Because the real problem is the dichotomy of hope and apocalypse itself. Peak oil is apocalypse, or it is the hope for a sublime redefinition of wealth; alternative energy is the next step in unbounded human progress or a scam; depopulation is widespread human misery or the chance to renew the world. By identifying so neatly how despair is reinscribed as hope, McHugh demonstrates the arbitrariness, contingency, and instability of the relationship between despair and hope, on the one hand, and other low/high dichotomies on the other. And the hope/despair relation itself is relativistic; it depends on the observer's frame, not just on the relative appeal of automobiles and medical care versus surfboards and gardening but on complex ideological networks of value and belief regarding the present and the future, the world and the self, group and individual, death and survival and the possibility of the latter (shades of Calvinist election), and so forth.

Inverting the rhetoric of apocalypse to one of sublime hopefulness is a step in unmasking the contradictions in the apparent bind of peak-oil theory and its forecast of a collapsing energy budget. But it does not offer a tenable place to stand, because the very terms of peak-oil apocalypse foreclose the possibility of any such place. McHugh is entirely correct that the rhetoric of despair is largely unproductive, and that there is considerable rhetorical - and hence political - advantage in appealing to epicurean survivorship. But we must move beyond that and recognize that hope and despair are inextricably linked. They are defined in contrast to one another, opposing perspectives on the differentials of opportunities.3 The ground shifts continuously; hope and despair are visions of destinations that will change before we arrive at them. The solution is not to invest in either as a telos, but rather always regard them as masks for concepts that have not been adequately interrogated.
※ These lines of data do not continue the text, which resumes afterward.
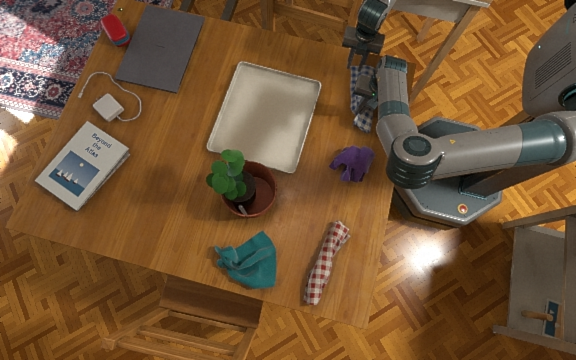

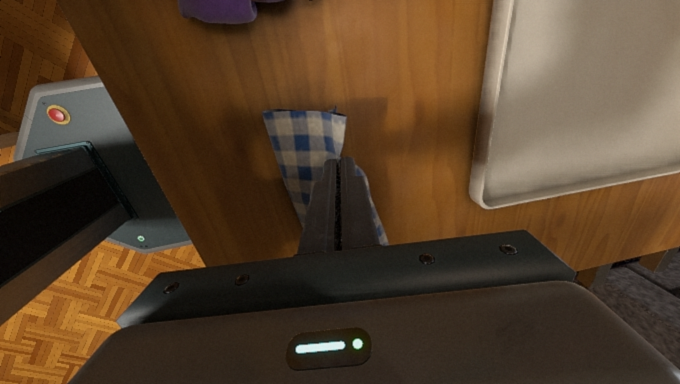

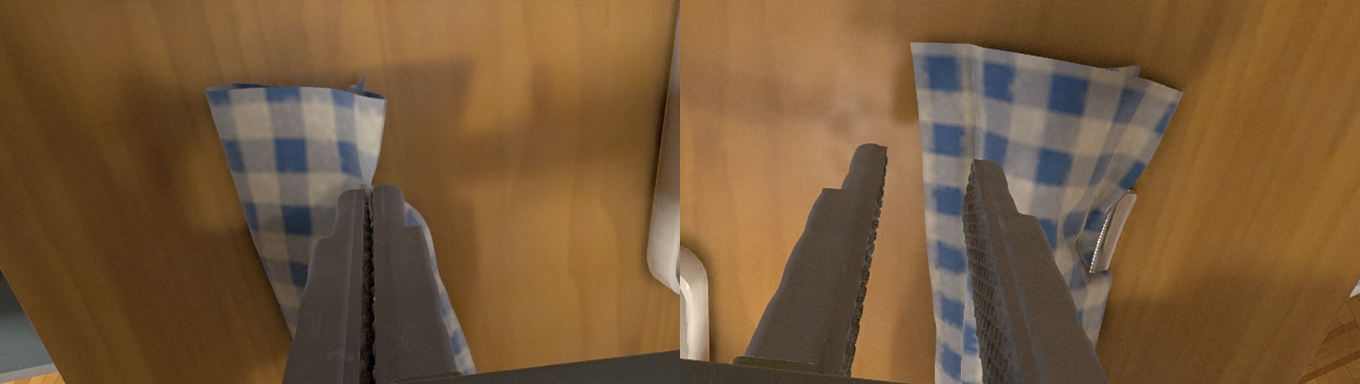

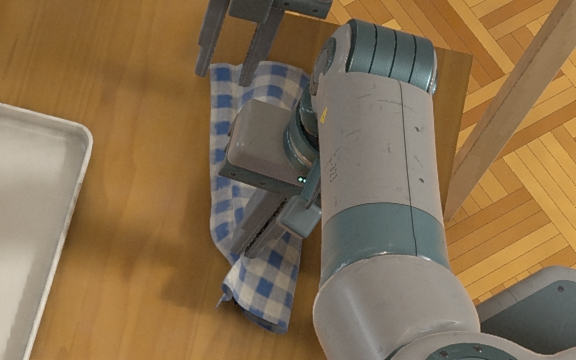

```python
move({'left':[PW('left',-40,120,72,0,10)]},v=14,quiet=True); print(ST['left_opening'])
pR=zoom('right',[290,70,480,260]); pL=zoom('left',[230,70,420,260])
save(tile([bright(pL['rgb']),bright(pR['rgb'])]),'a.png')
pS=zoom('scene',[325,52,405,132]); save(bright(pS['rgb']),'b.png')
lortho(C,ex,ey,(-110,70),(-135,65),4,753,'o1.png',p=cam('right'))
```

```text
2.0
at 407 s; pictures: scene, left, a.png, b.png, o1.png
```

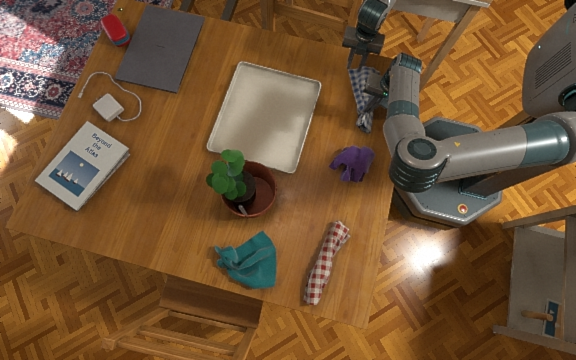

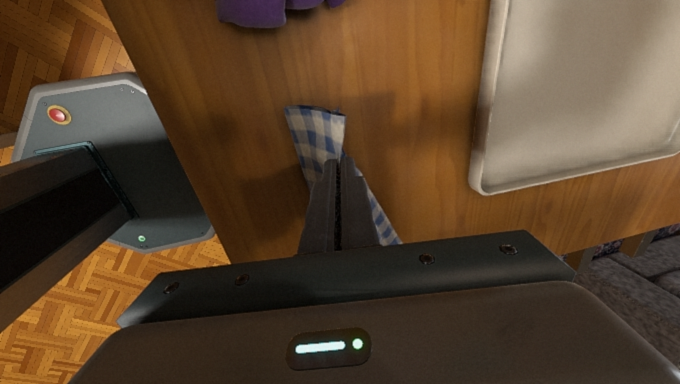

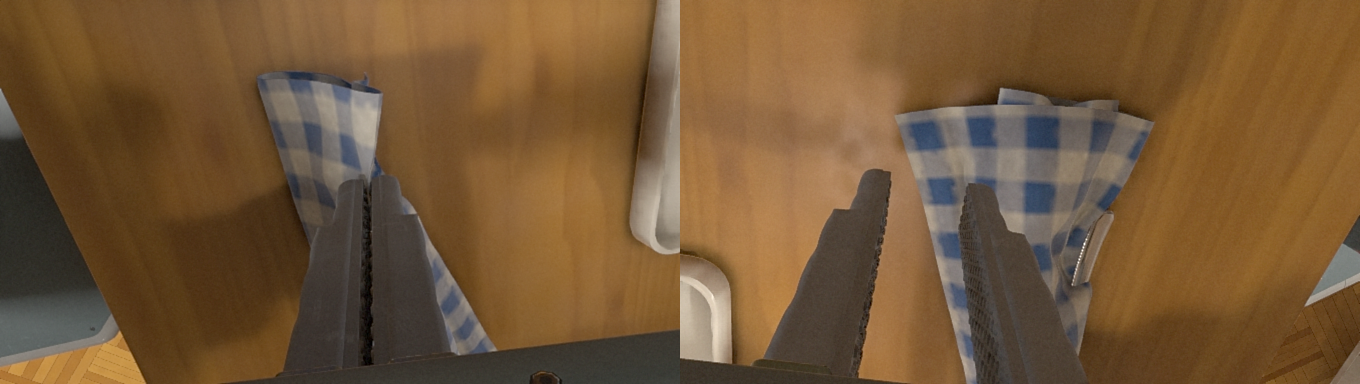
1. It's a convention of the genre - the rhetoric essay - to begin with disclaimers: the "errors are mine" confession following acknowledgements, the demurrals of incompleteness and imprecision that accompany theoretical generalizations, and the like. I prefer to find more novel ways to undermine my own argument at the outset and proleptically deflect rebuttal.

2. These would apparently include, say, hiking in the mountains - which I believe McHugh mentioned specifically - and not, say, reality television. We should not discount the real joy of finding food before succumbing to starvation, or of recovering from illness without the crutch of scientific medicine.

3. And it is of course that difference which defines wealth, and so grounds capitalism. The epicurean-survivor triumph is only meaningful as long as it can be contrasted with an alternative, less-desirable state of affairs.